Lo storico legame fra Londra e la Toscana va avanti da oltre un secolo, fra oggetti e stili forti ancora oggi
Luca Scarlini
Per scoprire dove fossero le migliori botteghe di oggetti inglesi, in tutti gli ambiti della vita, bisognava consultare le riviste degli stranieri, che davano informazioni dettagliatissime: The Tuscan Athanaeum, diretto da Theodosia Garrow Trollope nel biennio 1848-1849, con un chiaro sostegno alla causa dell’unità d’Italia o The Florence Gazette, che Helen Zimmern diresse dal 1890 al 1915.

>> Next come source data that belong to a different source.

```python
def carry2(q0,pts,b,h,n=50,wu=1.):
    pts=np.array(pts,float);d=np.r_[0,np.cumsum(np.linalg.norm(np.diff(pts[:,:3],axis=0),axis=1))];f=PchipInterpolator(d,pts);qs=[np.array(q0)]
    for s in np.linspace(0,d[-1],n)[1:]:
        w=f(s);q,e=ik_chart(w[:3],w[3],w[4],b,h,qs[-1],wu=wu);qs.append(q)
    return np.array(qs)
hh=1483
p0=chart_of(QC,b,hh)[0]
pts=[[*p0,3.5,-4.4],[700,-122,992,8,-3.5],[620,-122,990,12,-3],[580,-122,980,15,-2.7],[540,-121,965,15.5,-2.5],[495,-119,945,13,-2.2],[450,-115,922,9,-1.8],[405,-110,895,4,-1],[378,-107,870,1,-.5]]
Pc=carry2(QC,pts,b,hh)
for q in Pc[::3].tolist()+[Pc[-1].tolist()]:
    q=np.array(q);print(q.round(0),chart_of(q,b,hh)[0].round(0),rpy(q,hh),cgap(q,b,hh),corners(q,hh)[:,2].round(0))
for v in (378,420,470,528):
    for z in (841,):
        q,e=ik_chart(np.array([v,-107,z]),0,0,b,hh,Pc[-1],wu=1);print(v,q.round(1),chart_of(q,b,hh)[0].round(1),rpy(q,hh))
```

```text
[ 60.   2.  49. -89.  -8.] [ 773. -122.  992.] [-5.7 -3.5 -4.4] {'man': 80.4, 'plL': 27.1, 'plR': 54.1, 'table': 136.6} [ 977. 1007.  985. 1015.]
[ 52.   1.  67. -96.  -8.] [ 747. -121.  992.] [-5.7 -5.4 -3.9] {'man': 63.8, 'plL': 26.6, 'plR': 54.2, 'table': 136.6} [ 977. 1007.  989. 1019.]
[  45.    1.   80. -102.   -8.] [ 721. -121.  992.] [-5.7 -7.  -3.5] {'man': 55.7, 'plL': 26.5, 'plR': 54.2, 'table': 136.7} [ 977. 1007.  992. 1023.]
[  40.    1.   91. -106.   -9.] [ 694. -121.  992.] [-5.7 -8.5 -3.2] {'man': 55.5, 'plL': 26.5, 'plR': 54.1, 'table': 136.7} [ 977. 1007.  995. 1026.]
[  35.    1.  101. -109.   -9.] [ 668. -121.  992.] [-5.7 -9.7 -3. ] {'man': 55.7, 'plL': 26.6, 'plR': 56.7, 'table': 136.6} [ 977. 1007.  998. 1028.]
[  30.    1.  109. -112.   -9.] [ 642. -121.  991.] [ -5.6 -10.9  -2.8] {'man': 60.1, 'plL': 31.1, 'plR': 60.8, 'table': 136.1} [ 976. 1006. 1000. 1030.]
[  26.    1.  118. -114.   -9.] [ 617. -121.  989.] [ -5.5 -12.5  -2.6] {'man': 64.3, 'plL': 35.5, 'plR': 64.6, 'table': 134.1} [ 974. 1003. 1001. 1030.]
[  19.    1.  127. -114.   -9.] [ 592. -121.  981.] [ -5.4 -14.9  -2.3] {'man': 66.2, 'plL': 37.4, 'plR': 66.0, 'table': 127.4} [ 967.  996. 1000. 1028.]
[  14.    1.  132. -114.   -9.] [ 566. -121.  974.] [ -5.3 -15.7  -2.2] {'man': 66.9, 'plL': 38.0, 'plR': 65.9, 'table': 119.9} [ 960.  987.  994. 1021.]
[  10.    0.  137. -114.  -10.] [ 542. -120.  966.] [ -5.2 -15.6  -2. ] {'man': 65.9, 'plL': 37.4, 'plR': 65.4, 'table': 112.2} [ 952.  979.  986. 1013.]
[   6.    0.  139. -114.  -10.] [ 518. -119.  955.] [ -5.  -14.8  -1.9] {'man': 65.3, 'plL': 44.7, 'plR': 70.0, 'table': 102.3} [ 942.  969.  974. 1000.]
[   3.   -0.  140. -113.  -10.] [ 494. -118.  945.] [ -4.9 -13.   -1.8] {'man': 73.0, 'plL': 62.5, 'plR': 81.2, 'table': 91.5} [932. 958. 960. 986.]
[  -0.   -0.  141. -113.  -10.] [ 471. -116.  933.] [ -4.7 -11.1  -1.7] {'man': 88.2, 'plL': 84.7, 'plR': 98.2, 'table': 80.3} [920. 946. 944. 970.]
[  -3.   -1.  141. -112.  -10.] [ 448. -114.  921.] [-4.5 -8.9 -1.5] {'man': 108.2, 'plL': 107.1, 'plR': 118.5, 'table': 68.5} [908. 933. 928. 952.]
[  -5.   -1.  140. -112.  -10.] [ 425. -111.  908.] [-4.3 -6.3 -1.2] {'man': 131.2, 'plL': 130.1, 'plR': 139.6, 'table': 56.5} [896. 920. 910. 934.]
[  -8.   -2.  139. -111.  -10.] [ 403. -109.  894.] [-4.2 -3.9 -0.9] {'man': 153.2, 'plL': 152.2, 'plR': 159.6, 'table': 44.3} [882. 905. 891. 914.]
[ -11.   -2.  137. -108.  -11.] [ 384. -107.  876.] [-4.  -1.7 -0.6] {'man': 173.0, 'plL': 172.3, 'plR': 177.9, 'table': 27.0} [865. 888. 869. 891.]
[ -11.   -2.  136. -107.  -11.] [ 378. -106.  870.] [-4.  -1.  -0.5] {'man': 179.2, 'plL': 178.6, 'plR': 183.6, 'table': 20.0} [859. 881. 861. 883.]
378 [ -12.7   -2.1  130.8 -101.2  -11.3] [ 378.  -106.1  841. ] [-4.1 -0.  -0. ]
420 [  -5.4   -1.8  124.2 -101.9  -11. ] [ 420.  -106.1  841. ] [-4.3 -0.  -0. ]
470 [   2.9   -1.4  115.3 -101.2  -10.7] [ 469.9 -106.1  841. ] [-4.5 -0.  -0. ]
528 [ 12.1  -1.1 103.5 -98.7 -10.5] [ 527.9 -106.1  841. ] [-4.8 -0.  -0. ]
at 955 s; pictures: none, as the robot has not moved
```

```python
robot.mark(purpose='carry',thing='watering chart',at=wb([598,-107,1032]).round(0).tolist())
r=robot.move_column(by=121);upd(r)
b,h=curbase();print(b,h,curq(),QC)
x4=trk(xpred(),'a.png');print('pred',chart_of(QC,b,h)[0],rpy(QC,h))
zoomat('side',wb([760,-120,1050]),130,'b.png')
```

Di usi e costumi di una comunità ampia e diversificata parla il classico libro di Giuliana Artom Treves, Anglo-fiorentini di cento anni fa, uscito da Sansoni nel 1953, in cui si narrano episodi legati ai residenti maggiori, a Firenze, ma anche in altri luoghi fortemente legati alla memoria britannica in Toscana, come Bagni di Lucca. Da poco hanno riaperto gli eleganti Bagni Bernabò, in marmo, dove affluivano signore ammalate di vari morbi che con le acque benefiche potevano trovare cura. Qui era attiva Ouida, spesso vestita in abiti maschili, autrice di celebri romanzi storici, oggi dimenticati, che nella sua casa al Ponte al Serraglio aveva creato un rifugio per gli animali. I cataloghi dei maggiori shop offrivano un intero catalogo di abiti e accessori, che andavano incontro a ogni necessità quotidiana.
Data la pratica della musica in casa, quando furoreggiava il valzer My Florence di Deiro & Dante, era possibile avere porta spartiti e leggii per ogni organizzazione. Ogni dama che si rispettasse (vedi l’esempio della regina Vittoria) si dedicava all’acquarello, e quindi da ciò nasceva un ampio commercio di ombrelli parasole e seggiolini, detti appunto Victoria, con tela a righe.
Anche i cani avevano diritto a ciotole customizzate e a trasportini di forma neogotica (come ben illustra un libro di Oreste Del Buono, Gherardo Frassa e Luigi Settembrini, Gli anglofiorentini: una storia d’amore, uscito nel 1987). Il cane di riferimento era il cocker spaniel, come ben spiegava l’incantevole epopea di Flush, opera di Virginia Woolf, che aveva come protagonista il migliore amico della celebrata coppia Elisabeth Barrett & Robert Browning.
Furoreggiava il golf (con tutti gli abiti connessi alla pratica): l’alta società si cimentava con il golf all’Ugolino, inaugurato nel 1899 e ricostruito in pompa magna nel 1909. Malgrado la passione per Firenze e la Toscana, continui erano gli avvertimenti del rischio di scippi, da cui nascevano prodotti di pelletteria, borsellini da mettere sotto le impenetrabili gonne e cinture porta-soldi.
I capi che soprattutto andavano a ruba erano i trench. Essi davano origine nel vernacolo a invenzioni memorabili, in specie per quello che riguardava i divi di Hollywood, per cui Spencer Tracy, impronunciabile Oltrarno tra le due guerre, diventava appunto Spezza Trenci. Grande fortuna ebbe un negozio di Impermeabili inglesi in via del Corso, dove si andavano a acquistare tutti gli accessori per un perfetto look.
A Firenze erano diffuse pubblicità di marche ancora in commercio oggi, come Aquascutum, Burberrys, Dunhill. Non si contavano poi i negozi che fornivano pantaloni e giacche di tweed, cravatte regimental, con i colori dei più noti college e reggimenti. Un mondo di negozi che ha retto fino agli anni ‘90 per poi sparire nei decenni seguenti. Negli anni ’80 era in evidenza come punto di riferimento per la comunità gotica Ultra in via XXVII aprile (il negozio esiste ancora, altrove, con diversi capi).
Un riferimento forte al mondo britannico era nelle creazioni di Albion, al secolo Domenico Pultrone, che nel negozio di via Nazionale rendeva omaggio, nel nome e nei simboli, a quel legame con Londra, che è capitale nelle vicende fiorentine dall’Ottocento a oggi.